Fortunately, in a companion article, the authors had addressed the issue of medication withdrawal in this same cohort (4). Withdrawal of medication was proposed in children less than 15 years of age who were seizure free for 2–3 years and for older patients who were seizure free for 5 years. However, the process was not random; for instance, withdrawal was typically not suggested for patients with juvenile myoclonic epilepsy. Medication withdrawal was attempted by 90 of the 148 patients, and an additional 14 patients achieved terminal remission but did not attempt medication withdrawal (4). Of the 90 patients, 81 ultimately did achieve terminal seizure remission without medication, but 33 of the 90 suffered a relapse during this process.

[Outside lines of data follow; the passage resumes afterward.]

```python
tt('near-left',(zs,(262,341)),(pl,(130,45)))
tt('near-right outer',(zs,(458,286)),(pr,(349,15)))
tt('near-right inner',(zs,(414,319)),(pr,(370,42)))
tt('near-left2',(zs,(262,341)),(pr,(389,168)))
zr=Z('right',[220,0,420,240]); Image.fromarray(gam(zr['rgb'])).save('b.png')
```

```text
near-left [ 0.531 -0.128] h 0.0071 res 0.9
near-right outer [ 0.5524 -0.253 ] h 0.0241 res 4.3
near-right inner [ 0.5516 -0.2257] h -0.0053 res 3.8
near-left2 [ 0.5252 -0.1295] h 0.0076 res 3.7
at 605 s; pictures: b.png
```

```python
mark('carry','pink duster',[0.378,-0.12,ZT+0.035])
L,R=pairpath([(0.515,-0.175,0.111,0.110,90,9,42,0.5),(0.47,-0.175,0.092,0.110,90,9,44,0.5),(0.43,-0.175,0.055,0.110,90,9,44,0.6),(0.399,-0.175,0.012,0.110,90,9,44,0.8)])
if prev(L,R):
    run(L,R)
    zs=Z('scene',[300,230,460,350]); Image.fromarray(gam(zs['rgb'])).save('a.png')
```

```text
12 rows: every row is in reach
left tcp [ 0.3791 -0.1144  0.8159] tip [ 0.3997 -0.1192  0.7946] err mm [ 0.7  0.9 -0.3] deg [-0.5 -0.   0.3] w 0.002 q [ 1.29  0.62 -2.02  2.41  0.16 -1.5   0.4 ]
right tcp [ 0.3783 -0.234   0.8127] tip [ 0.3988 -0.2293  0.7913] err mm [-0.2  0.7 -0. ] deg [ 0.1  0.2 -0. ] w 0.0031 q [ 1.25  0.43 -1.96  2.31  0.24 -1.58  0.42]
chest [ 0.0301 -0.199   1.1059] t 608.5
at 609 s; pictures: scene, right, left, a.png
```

Two relapsing patients regained seizure control on medication; 24 relapsing patients achieved terminal remission without needing to restart medication, but the 7 remaining patients have persisting seizures, with 6 continuing antiepileptic medication. This supplemental study indicates that the majority of patients ultimately achieve a lasting seizure and antiepileptic-medication-free state and that seizure occurrence as medication is tapered, does not necessarily preclude successful withdrawal. Moreover, the companion article reveals that a significant minority of seizure relapses reported in the present study occurred during deliberate medication withdrawal and such seizures typically do not indicate intractability.

What are the implications of these data for current concepts of medical intractability? One concept is that intractability can be predicted according to the response to initial systematic medication trials (5). The occurrence of late initial remissions in 50% of the patients appears to be at odds with the possibility of reliable early identification of intractability. However, such a conclusion would be based on the assumptions that the initial interventions were appropriate, timely, and rapid and that the late onset of remission was not due to delay in institution of an appropriate regimen. Further analysis of the dataset by Sillanpää and Schmidt could clarify the reasons for a later initial remission. Even if further study confirmed that initial remission in many patients takes longer to achieve than previously assumed, it still is quite likely that certain clinical characteristics—such as epilepsy syndrome, etiology, and seizure frequency, in combination with response to initial medication trials—could ultimately prove to be reliable predictors of long-term intractability in a patient subgroup. A second current concept regarding medical intractability is that it may develop many years after the initial onset of the epilepsy (6). Among the Turku patients, 20 of the 117 patients who achieved an initial 5-year remission had a relapse and then never attained a terminal 5-year remission. The existence of this group supports the hypothesis of late development of intractability, but more information on the medication trials used would be needed to confirm the finding.

The current study, therefore, suggests that both concepts of intractability are correct for the appropriate patient subgroup: intractability occurs early and persistently in 19% of patients and late, after relapse, in 14%. This meticulous and thorough analysis yields no simple answers. The outcomes are complex and varied, as would be expected from the heterogeneous nature of the epileptic condition.